Parenting in Quarantine: 4 More Steps for Sanity and Success
Part 2: What helps families succeed in lockdown.
Posted Apr 26, 2020
Part 2 of 2
5. Take "School of Zoom" With a Grain of Salt. There are state-of-the-art medical centers, there are field hospitals and there are first-aid stations. The people whose entire job it is to be prepped for catastrophic events were caught unprepared. That schools were caught unprepared is now also pristinely clear. What is largely passing for school now has as much in common with our concept of an actual school experience as a first-aid station has with the National Institutes for Health. Our first attempts, like first aid, are clearly helpful, even critical, but ultimately are not sustainable in the present form. Many parents feel compelled to compel their kids to participate in what is an erratic, tedious, and confusing veneer of an educational experience. It is better than nothing, for sure, but it is an approximation, at best. I believe it wise if we can muster the wherewithal to embrace the good and forsake the perfect. Adapting old Maslow to a new crisis: Let’s focus on survival and safety first (milk, masks, toilet paper, Doritos), then attend to the quality of our connections—how we care for each other’s emotional oxygen supply, then, and only then, worry about achievement, i.e., academic content. Acquiring academic content can and will follow, but improving this massive pivot in how we do school is a project best approached with patient expectations. The primary value is the opportunity online class has to add structure to the day and remind kids that they are still students, even without a school to go to.

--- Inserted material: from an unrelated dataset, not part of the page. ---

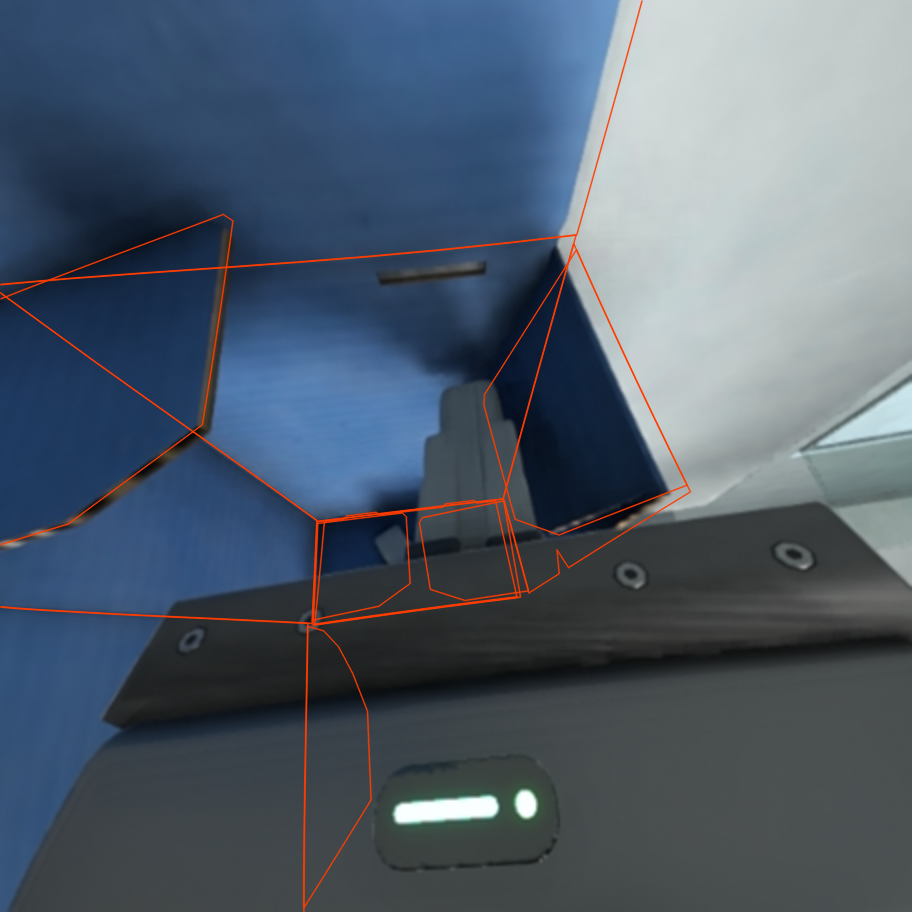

6. Recognize the Absurdity in the New Normal of Working While Home. I see a lot of parent couples feeling compelled to put all their waking energy into managing the kids, being available for their own aging (and now more isolated) parents and the household while feeling like they are never not “working," trying to keep their jobs. Besides the benefit of eliminating the commute, the lack of boundaries between work and home is a major stressor for most. Many feel like they are not doing a good job on any front, and as a result, feel like they are never finished with work for the day. This fuels a constant sense of being "on call," of having to perform without an intermission or ending. Evening cocktails have surged to a popularity not seen since the '50s, but we'd do well to make deliberate nonalcoholic time and geographic boundaries at home and support each other in maintaining them.
7. Nourish the “We.” There is so much sheer necessity these days, so much on parental plates, that many couples look at me like I am kidding when I ask about the state of their union, of the quality of their relationship. Most feel like there is no time for any attention to this, even if they wanted to. Time is short, energy finite, and emotions frayed. This unfortunate state frequently results in “We,” the couple, getting scant if any attention. Yet, if the couple gets some regular care and feeding, deliberate acts of reconnection: an extended hug, a slightly prolonged bit of wordless eye contact, the sharing of a vulnerable emotion, or an entirely non-goal directed and playful sharing of a moment’s absurdity - EVERYONE in the house will benefit. Recall, we are co-creators of each other's experiences and emotions, and I have found that a connected “We” is a tide that lifts every vessel in the family, and makes the next frustration or worry more bearable.
8. Remind Our Kids and Ourselves: We Are Living Through History. While it might be said that all of life is a teachable moment, marshaling our attention to the uniqueness of our current predicament is a curriculum in itself: A global crisis that binds us all together in a common purpose while forcing us to separate ourselves ... every day. Science, statistics, world & local politics, media, psychology - are just a few of the ways of knowing that are available to us as we try to make sense of this chapter in our lives. We are also making indelible memories—this is a generationally uniting event—whether you are a Millennial, Gen-X or Gen-Z, or an OK-Boomer, we are walking our socially distant way into a new world. A curriculum we are living through with lots of opportunities to "discuss amongst ourselves" means our daily experiences and observations can be highly charged channels for experiential learning. And there is the chance to make art out of our pain, uncertainty, and isolation. Recording our experiences in this way offers us an opportunity to not only participate in history, but to be part of writing it as well. This phase will end, and there is so much more to life than this pandemic, but if we tune in, that is, direct our creative attention to it, there is so much life, however hard, in this prolonged wrinkle in time.
This is an extraordinary and frightening time. Some kids are really scared, for sure. What I see, hour after hour of virtually visiting with families, is that most kids aren’t nearly as scared as their parents fear, and that is largely because most of the parents are holding the lion’s share of the anxiety. I believe this has always been the case throughout our evolution, but particularly so now, in this time of utter uncertainty, real danger, and societal change on a mass level. You, parents, are doing a better job than you know. Trust me on that one.